On the other hand, since contract employees only work for an agreed period of time, which in most cases, is less than the usual 44hrs/week of a permanent employee, their remunerations are relatively lower. Companies are also not obligated to provide benefits beyond the basic requirement for contract employees. Therefore, the cost of hiring these workers is lower.
It is common for businesses to experience seasonal demands or a sudden spike in manpower needs due to the successful signing of a huge project. In such cases, organizations rely on contract employees as a solution to manpower shortages. Since such employees do not require as much time and resources to hire compared to permanent employees, they serve as a flexible and cost-effective option. This allows companies to hire on-demand and manage their resources more effectively.
Having to deal with the fallout from a bad hire is one of the most challenging and detested tasks. Bad hires are not only costly but also creates tension and dent team morale. As such, hiring managers maximize their chances of avoiding such pitfalls with the Contract-To-Hire employment option. This is a type of contract employment where companies hire an employee on a temporary basis, with the possibility of being brought on as a permanent employee at the end of the contract. Such an arrangement allows companies to test out candidates’ capabilities and culture fit before making a permanent employment offer.

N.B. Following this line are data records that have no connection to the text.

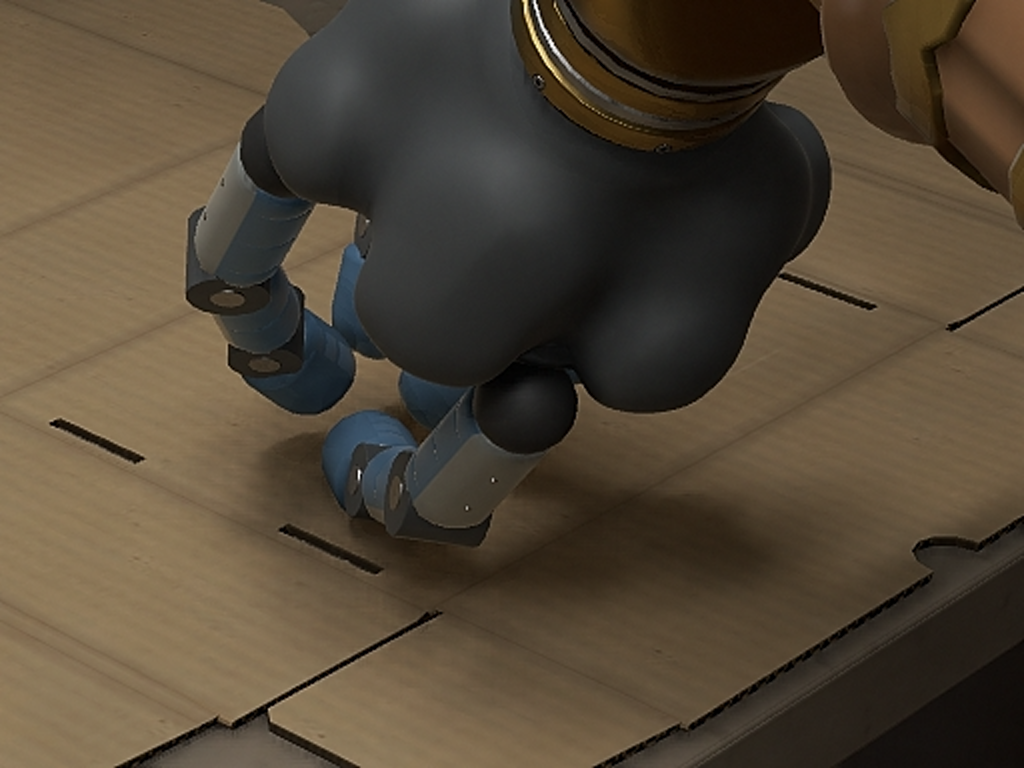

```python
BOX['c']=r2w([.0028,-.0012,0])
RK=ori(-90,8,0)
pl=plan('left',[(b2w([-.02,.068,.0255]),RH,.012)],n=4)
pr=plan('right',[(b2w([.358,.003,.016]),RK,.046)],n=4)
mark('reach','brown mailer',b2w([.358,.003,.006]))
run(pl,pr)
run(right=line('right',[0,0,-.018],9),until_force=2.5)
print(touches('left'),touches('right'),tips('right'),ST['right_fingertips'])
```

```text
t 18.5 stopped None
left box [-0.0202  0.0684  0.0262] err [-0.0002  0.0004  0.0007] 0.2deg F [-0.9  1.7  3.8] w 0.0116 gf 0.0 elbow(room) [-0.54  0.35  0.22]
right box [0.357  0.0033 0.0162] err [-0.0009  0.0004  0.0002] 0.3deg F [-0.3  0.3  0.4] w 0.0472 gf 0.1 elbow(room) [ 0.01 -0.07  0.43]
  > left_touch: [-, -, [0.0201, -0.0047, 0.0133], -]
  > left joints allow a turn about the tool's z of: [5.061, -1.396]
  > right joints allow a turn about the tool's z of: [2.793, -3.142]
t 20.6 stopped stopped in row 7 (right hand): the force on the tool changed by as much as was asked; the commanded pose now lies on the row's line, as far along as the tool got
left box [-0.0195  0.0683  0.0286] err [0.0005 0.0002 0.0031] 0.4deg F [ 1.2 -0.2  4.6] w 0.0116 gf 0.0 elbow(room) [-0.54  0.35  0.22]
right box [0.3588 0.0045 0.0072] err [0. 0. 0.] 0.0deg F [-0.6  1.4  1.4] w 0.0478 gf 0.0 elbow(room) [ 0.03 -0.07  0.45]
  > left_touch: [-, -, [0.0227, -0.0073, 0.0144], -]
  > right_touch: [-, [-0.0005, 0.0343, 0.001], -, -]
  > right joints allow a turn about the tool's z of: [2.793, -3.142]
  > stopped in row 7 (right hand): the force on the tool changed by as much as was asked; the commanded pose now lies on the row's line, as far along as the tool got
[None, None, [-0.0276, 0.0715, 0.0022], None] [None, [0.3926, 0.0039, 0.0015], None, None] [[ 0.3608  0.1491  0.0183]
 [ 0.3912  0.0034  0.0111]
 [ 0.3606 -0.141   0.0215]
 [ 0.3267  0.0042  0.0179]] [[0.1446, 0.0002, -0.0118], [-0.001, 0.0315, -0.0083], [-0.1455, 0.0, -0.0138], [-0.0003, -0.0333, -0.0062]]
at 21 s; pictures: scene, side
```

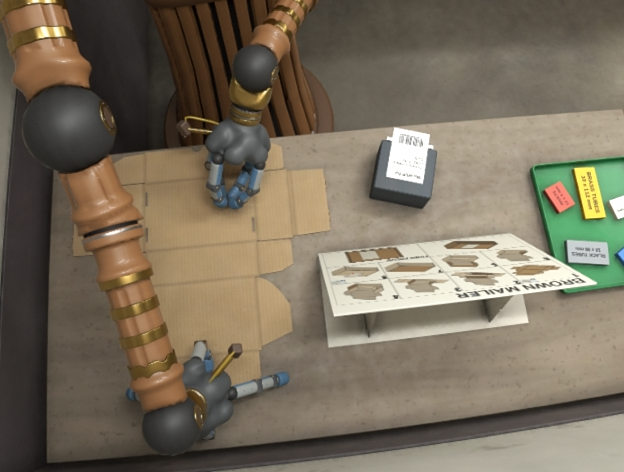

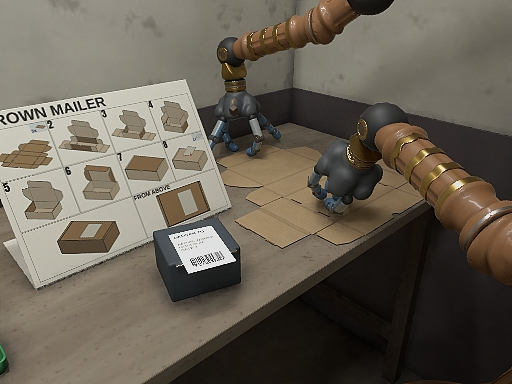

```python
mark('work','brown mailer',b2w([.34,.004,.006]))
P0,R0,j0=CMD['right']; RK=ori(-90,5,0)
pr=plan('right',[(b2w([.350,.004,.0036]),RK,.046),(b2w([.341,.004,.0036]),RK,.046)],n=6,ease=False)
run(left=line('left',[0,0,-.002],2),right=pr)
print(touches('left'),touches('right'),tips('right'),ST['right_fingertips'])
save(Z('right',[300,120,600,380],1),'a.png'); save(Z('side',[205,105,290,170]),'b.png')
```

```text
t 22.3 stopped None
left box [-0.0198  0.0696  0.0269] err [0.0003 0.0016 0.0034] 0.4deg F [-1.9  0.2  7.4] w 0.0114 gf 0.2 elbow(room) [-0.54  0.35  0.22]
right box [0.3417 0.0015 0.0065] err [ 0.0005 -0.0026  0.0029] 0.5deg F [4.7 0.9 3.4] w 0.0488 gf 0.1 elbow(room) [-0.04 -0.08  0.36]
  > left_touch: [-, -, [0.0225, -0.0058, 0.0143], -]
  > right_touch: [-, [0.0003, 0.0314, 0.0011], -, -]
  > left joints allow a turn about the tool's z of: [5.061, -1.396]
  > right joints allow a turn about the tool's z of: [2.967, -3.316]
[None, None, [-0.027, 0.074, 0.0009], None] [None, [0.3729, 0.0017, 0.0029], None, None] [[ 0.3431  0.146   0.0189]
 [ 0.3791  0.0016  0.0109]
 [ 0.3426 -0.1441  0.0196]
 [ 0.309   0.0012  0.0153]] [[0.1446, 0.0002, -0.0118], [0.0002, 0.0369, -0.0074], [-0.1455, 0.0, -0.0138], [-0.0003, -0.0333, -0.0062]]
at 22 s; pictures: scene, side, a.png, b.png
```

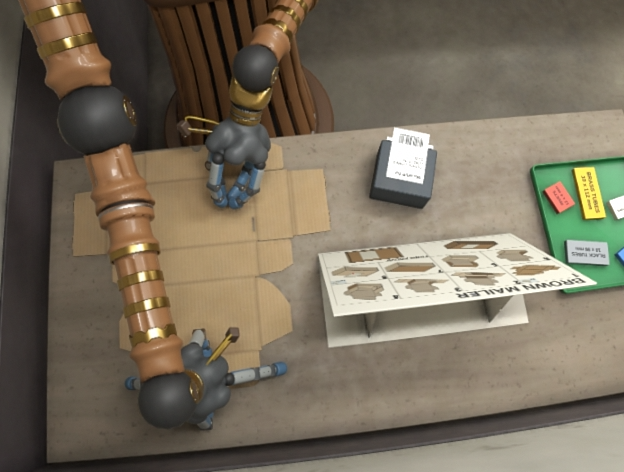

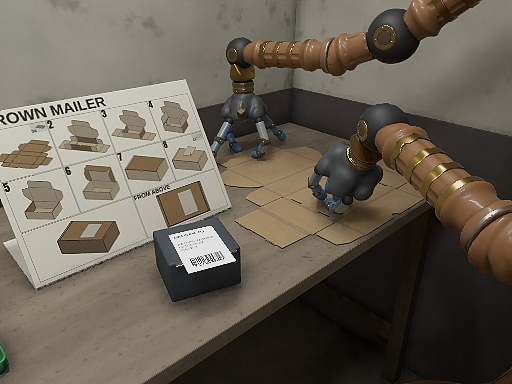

In comparison, the permanent employment option is a huge and long-term investment. Due to the contractual terms, it does not offer such flexibility. Therefore, many companies are switching to contract employment as a testing ground before converting suitable candidates to permanent employees.
The best way to choose the right workforce combination is to first, understand the available options, and next, determine your company’s needs. Most businesses would employ a flexible workforce by adopting different combinations of types of employees. It is crucial to identify whether the work is project base with long or short-term possibility or it requires a stable and experienced employee to lead and grow the account. Such distinctions will help guide your decisions on the most strategic workforce combination that best suits your organization needs.